E, a proposito di un altro che condisce le verdure più ordinarie con un lardo che sa di fumo e ne mangia soltanto la quantità sufficiente per rifocillare il corpo, che beve tre bicchierini di vino per motivi di salute, e che passa dal cibo sopra descritto a questo, qualcosa di più insano che si prepara a supplizio certo?
Ma l'Apostolo dice: È bene, o fratelli, non mangiare carne né bere vino: ( Rm 14,21 ) come se qualcuno di noi negasse che questo è un bene.
Ma è tale o per il fine che ho sopra ricordato, a proposito del quale si dice: Non abbiate cura della carne nelle sue concupiscenze, ( Rm 13,14 ) o per i fini che ancora una volta il medesimo Paolo ci indica, cioè per frenare la gola che la carne e il vino sono soliti eccitare più violentemente e più smodatamente o per non dare scandalo al fratello oppure perché i deboli non se ne servano per comunicare con gli idoli.
Nel tempo in cui l'Apostolo scriveva queste cose, infatti, nelle macellerie si vendeva molta carne che era stata offerta agli idoli.

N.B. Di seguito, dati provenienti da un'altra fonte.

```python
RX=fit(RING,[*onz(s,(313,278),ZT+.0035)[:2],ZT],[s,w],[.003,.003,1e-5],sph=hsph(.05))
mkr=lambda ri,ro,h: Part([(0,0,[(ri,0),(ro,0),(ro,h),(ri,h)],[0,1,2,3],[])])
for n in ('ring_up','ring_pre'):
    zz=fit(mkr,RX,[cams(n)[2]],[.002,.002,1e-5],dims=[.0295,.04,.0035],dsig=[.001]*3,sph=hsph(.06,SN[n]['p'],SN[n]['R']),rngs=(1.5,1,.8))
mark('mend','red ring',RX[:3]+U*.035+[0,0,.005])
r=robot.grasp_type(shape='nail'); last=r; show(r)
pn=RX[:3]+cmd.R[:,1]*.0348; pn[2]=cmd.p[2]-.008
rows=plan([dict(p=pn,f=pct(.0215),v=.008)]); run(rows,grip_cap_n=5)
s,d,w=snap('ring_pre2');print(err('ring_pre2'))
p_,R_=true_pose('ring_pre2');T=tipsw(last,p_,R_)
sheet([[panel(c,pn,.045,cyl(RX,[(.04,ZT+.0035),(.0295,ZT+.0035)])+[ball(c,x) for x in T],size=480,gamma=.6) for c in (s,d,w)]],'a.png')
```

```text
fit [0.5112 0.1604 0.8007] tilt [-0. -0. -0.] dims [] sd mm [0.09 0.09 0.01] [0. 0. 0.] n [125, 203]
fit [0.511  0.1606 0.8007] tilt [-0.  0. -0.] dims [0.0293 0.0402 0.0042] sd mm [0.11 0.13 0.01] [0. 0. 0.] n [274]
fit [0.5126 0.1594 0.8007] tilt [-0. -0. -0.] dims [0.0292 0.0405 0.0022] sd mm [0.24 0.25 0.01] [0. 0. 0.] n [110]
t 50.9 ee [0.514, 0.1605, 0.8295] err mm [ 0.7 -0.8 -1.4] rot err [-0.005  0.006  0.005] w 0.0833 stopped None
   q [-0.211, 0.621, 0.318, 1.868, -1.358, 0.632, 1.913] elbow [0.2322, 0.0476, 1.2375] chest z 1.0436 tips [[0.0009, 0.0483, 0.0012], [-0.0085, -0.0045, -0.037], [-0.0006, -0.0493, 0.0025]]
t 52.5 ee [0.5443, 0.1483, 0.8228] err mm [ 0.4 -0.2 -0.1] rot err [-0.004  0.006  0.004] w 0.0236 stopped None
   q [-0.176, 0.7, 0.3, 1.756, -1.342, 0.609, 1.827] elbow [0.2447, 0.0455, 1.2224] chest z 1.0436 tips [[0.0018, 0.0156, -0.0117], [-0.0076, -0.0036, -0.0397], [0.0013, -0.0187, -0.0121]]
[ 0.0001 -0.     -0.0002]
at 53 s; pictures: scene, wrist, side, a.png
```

E poiché si facevano libagioni agli dèi pagani anche con il vino, molti fratelli più deboli, che erano soliti comperare pure questi generi, preferirono astenersi dalle carni e dal vino piuttosto che cadere, anche inconsapevolmente, in quello che consideravano come un rapporto con gli idoli.
A causa di questi, cioè dei più deboli, che non volevano scandalizzare, anche i più forti che, in virtù della loro fede più grande, giudicavano tali scrupoli da disprezzare, dovevano astenersi dalla carne e dal vino.
Eppure erano consapevoli che niente è impuro se non per una cattiva coscienza, secondo il detto del Signore: Non quello che entra nella bocca, ma quello che esce, vi rende impuri. ( Mt 15,11 )
E questo non si ricava da una congettura, ma si trova espresso a chiare lettere nelle stesse epistole dell'Apostolo.
Voi avete l'abitudine di citare soltanto queste parole: È bene, o fratelli, non mangiare carne né bere vino, senza aggiungere ciò che segue: Né altra cosa per la quale il tuo fratello si offenda o si scandalizzi o diventi più debole.
Da qui infatti risulta manifesto il fine per cui l'Apostolo dava questi precetti.
14.32 - In modo più palese ancora lo indicano i passi che precedono e quelli che seguono.
In verità sarebbe troppo lungo ricordarli, ma, a causa di coloro che sono poco abituati a leggere e studiare le Sacre Scritture, ci vediamo costretti a riportare per intero questo passo: Accogliete tra di voi colui che è ancora debole nella fede senza discutere sulle sue opinioni.
L'uno crede di poter mangiare di tutto, l'altro, che è debole, non mangia che verdure.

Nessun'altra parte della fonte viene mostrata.